Le chef du gouvernement italien Mario Draghi a mis tout son poids dans la balance pour faire décoller ITA, en prévenant en avril que Rome "n'acceptera(it) pas des discriminations arbitraires" de la part de Bruxelles.

Sous la pression de la Commission, les ambitions du plan de relance d'Alitalia ont été cependant revues à la baisse, et l'accord devrait se traduire par des suppressions d'emplois qui restent à chiffrer.

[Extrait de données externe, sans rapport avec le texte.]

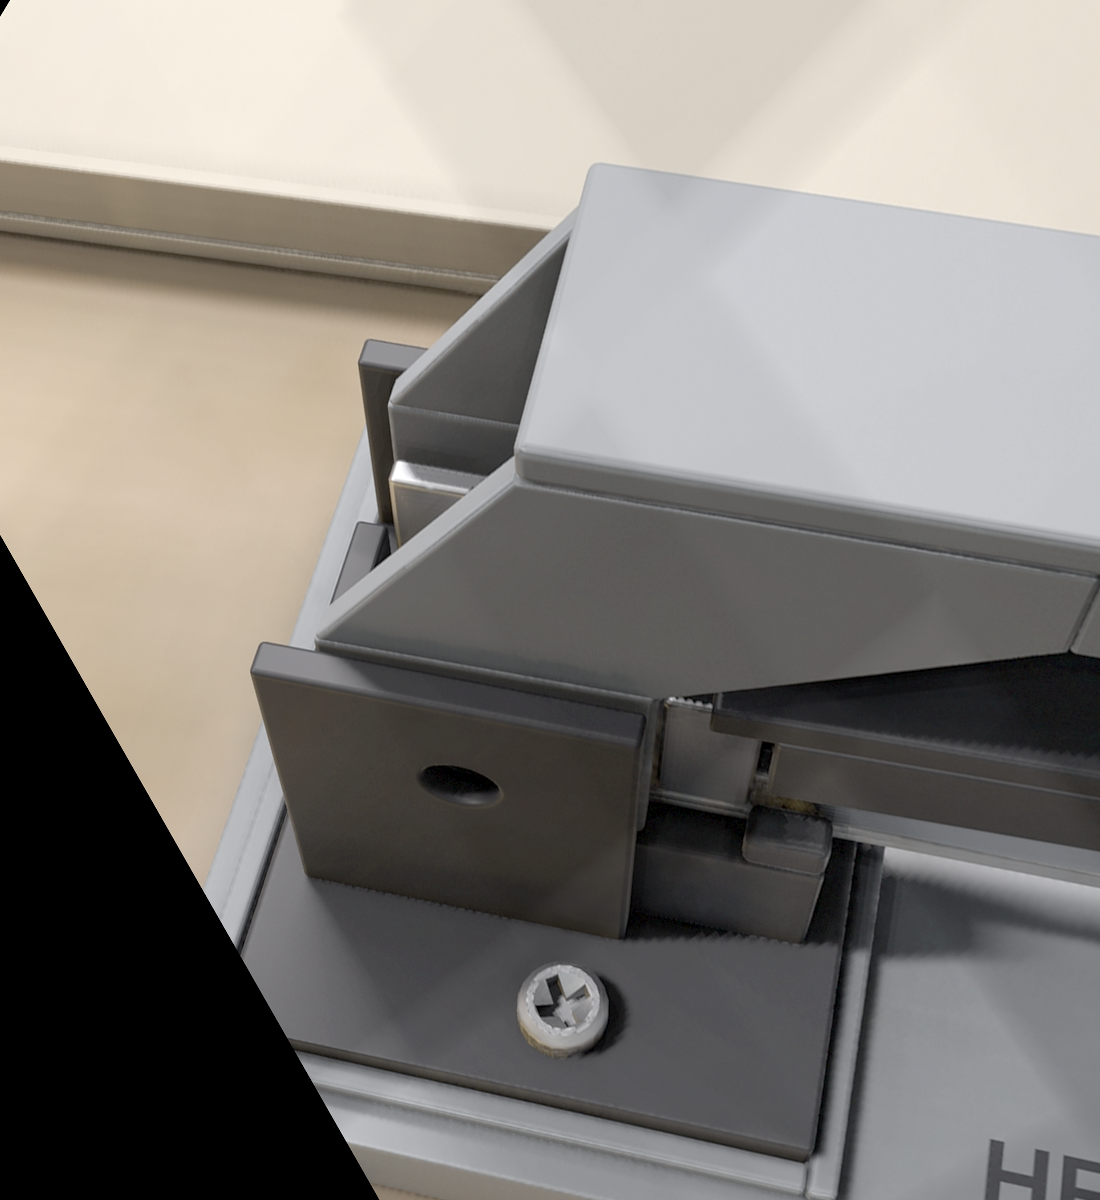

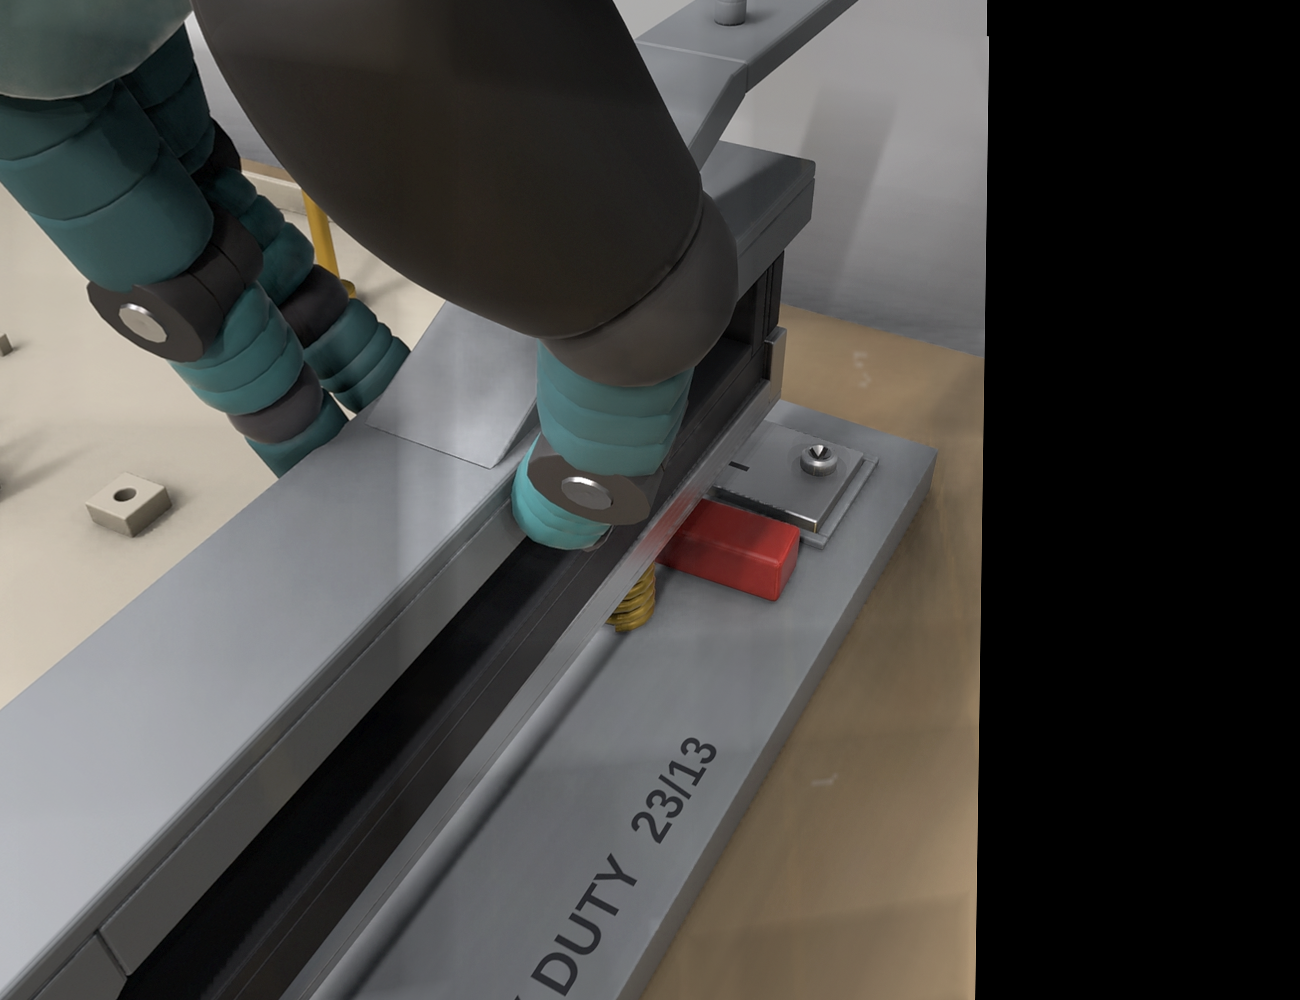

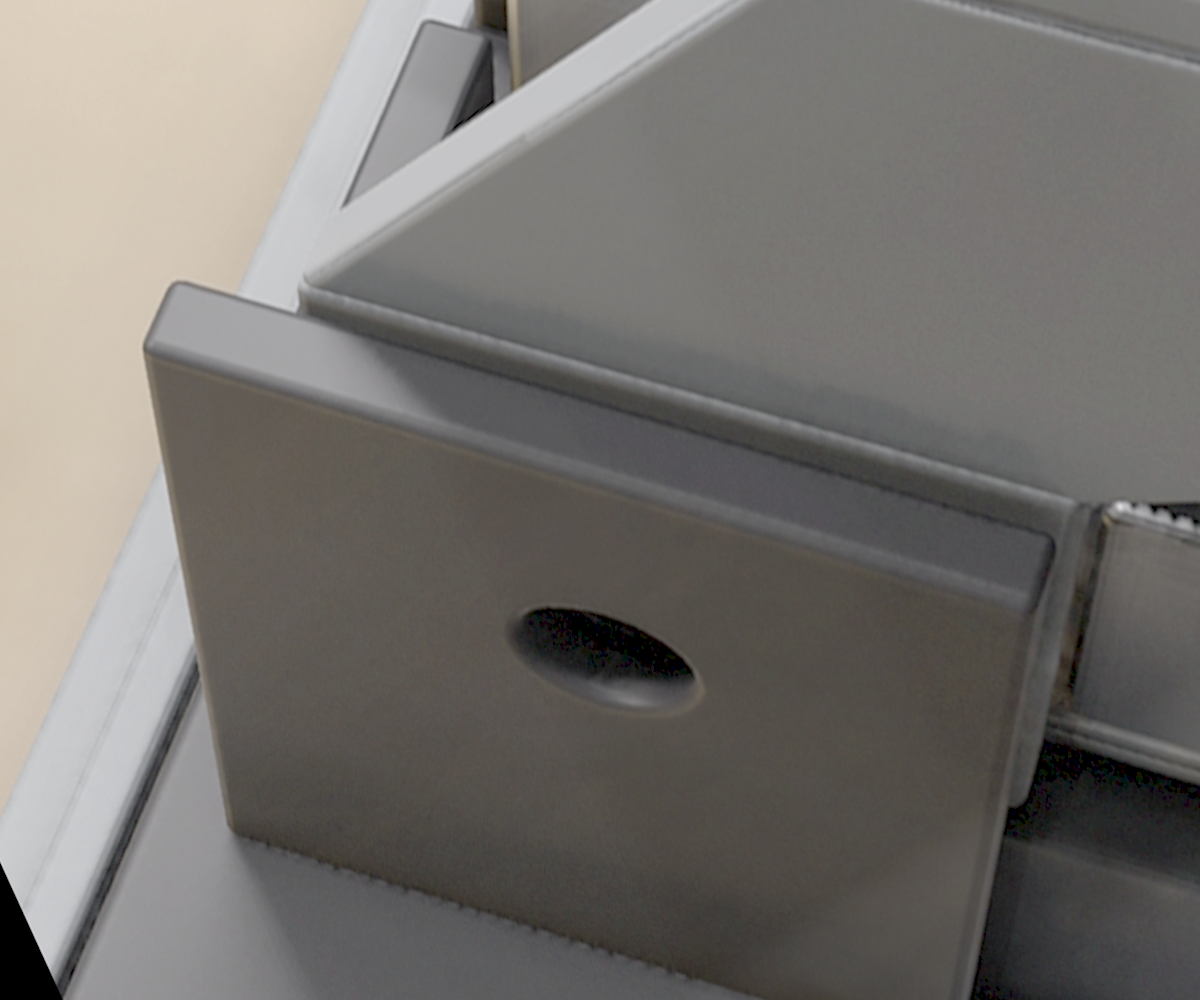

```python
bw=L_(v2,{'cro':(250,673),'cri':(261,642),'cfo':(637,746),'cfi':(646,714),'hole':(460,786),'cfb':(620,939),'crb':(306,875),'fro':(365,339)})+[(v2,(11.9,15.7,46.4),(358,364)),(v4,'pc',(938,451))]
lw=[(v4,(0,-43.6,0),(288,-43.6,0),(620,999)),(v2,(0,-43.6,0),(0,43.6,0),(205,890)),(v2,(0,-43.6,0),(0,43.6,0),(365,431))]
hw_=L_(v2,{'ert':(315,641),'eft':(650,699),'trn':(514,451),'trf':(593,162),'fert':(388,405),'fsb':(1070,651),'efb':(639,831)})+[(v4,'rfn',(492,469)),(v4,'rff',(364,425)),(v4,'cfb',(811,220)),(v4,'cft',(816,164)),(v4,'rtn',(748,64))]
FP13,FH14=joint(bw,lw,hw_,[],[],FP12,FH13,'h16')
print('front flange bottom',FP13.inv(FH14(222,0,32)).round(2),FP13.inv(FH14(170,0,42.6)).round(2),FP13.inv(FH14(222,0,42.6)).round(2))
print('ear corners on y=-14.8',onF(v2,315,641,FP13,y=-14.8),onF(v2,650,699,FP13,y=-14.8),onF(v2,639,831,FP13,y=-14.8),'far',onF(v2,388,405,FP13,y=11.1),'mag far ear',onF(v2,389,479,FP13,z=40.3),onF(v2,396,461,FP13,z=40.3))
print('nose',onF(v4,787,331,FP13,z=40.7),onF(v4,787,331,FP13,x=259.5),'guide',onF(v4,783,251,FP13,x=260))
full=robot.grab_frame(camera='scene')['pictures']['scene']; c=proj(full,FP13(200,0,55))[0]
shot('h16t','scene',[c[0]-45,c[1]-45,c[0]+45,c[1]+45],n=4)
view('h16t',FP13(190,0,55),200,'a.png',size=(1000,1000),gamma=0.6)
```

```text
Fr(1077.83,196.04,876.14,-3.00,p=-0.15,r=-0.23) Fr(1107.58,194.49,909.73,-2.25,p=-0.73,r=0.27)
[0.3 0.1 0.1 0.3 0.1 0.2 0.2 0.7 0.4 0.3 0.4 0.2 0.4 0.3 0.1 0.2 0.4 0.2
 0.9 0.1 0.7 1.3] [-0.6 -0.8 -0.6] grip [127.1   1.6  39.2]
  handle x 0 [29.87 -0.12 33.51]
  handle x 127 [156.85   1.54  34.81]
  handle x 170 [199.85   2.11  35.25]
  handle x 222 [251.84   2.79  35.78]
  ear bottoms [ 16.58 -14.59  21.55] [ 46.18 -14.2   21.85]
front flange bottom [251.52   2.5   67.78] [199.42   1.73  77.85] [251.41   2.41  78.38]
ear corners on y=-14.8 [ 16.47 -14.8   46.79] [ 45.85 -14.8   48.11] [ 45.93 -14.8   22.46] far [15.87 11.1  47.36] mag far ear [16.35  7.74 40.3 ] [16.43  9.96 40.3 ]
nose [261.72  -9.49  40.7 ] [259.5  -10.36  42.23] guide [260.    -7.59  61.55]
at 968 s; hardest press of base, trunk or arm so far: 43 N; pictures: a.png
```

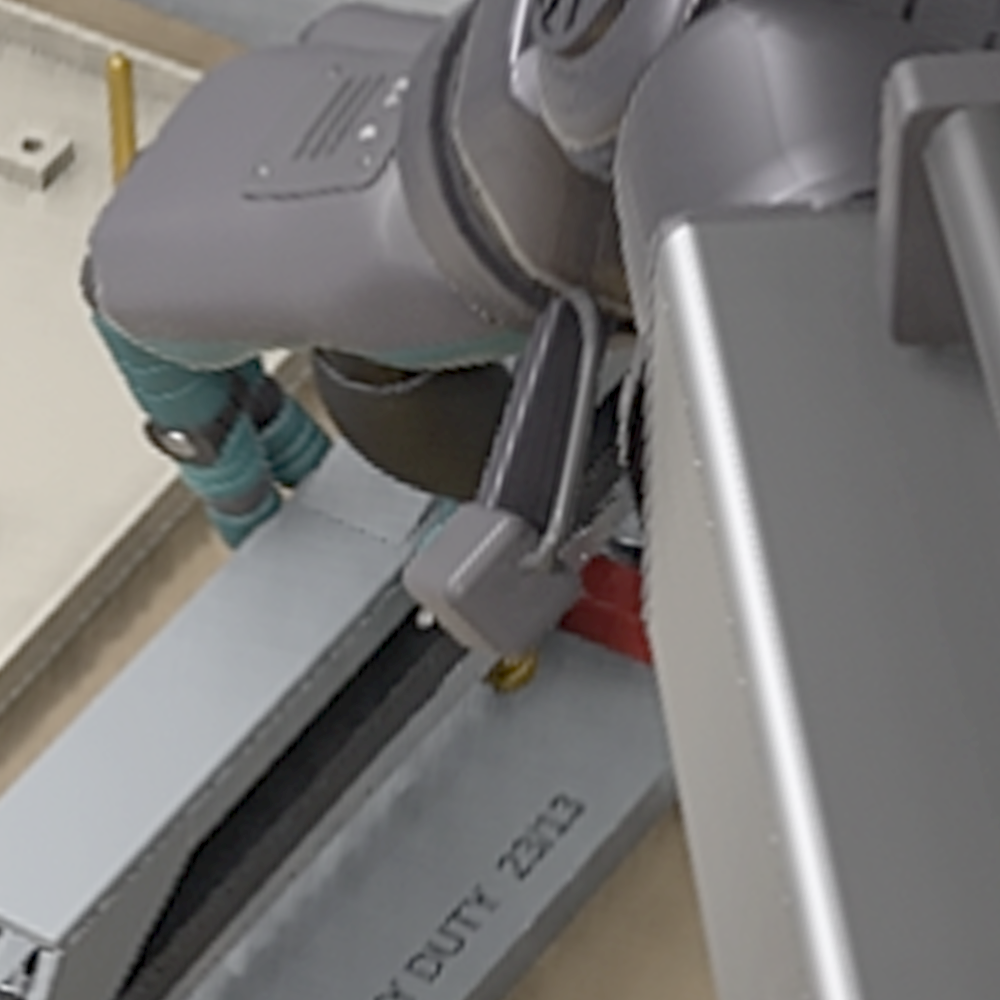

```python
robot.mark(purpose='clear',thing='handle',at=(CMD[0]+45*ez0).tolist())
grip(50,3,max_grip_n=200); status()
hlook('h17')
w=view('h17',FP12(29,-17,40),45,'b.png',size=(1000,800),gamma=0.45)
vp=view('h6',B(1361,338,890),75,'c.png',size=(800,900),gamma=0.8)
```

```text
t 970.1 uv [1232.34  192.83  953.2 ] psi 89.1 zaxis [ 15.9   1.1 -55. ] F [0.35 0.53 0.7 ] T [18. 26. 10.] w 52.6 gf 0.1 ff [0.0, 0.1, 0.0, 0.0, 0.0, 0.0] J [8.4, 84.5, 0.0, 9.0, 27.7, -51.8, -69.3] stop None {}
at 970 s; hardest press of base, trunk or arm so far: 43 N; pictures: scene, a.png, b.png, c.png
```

Certaines activités d'Alitalia, en particulier le secteur aviation, seront transférées à ITA. Les salariés d'Alitalia qui "pourraient être embauchés dans la nouvelle compagnie sont 2800 en 2021 et 5750 en 2022", a assuré le ministre du Développement économique Giancarlo Giorgetti.

Au total, les trois branches de la compagnie (aviation, services au sol et maintenance) comptent actuellement plus de 11.000 employés.

Les services au sol et la maintenance seront vendus séparément, par le biais d'appels publics, comme l'avait exigé Bruxelles. Mais ITA pourra y participer aux côtés d'autres investisseurs, en tant qu'actionnaire majoritaire dans le premier cas et minoritaire dans le second.

Selon le plan industriel adopté jeudi par les administrateurs d'ITA et approuvé, selon eux, par Bruxelles, les services au sol devraient employer en 2025 entre 2.650 et 2.700 personnes et la maintenance entre 1100 et 1250 au cas où le successeur d'Alitalia remporte les appels d'offres.

Flotte réduite de moitié

La nouvelle société verra sa flotte réduite de moitié, à 52 appareils, dont 7 gros porteurs. Dès 2022, elle disposera de 78 avions et fin 2025 de 105, selon ce plan ambitieux.

Bruxelles avait également réclamé la cession de créneaux aéroportuaires ("slots"). ITA conservera 85% des créneaux horaires détenus par Alitalia à l'aéroport de Milan Linate et 43% des créneaux de Rome Fiumicino, selon le plan industriel.

Bruxelles avait réclamé que la future société marque une nette rupture avec son ancêtre en abandonnant notamment le logo d'Alitalia et en renonçant à accepter des billets émis par son prédécesseur.

La marque Alitalia sera vendue par le biais d'un appel d'offres public, mais ITA pourra finalement y participer. Le ministère du Développement économique "supervisera toutes les mesures visant à protéger les travailleurs et les consommateurs", a assuré M. Giorgetti. Les acheteurs de billets pour des vols après la date du 15 octobre "seront protégés", a-t-il ajouté.

Le plan industriel, qui prévoit un accroissement graduel de l'activité d'ITA en fonction de l'évolution de la pandémie de coronavirus, table sur un chiffre d'affaires de 3,32 milliards d'euros en 2025.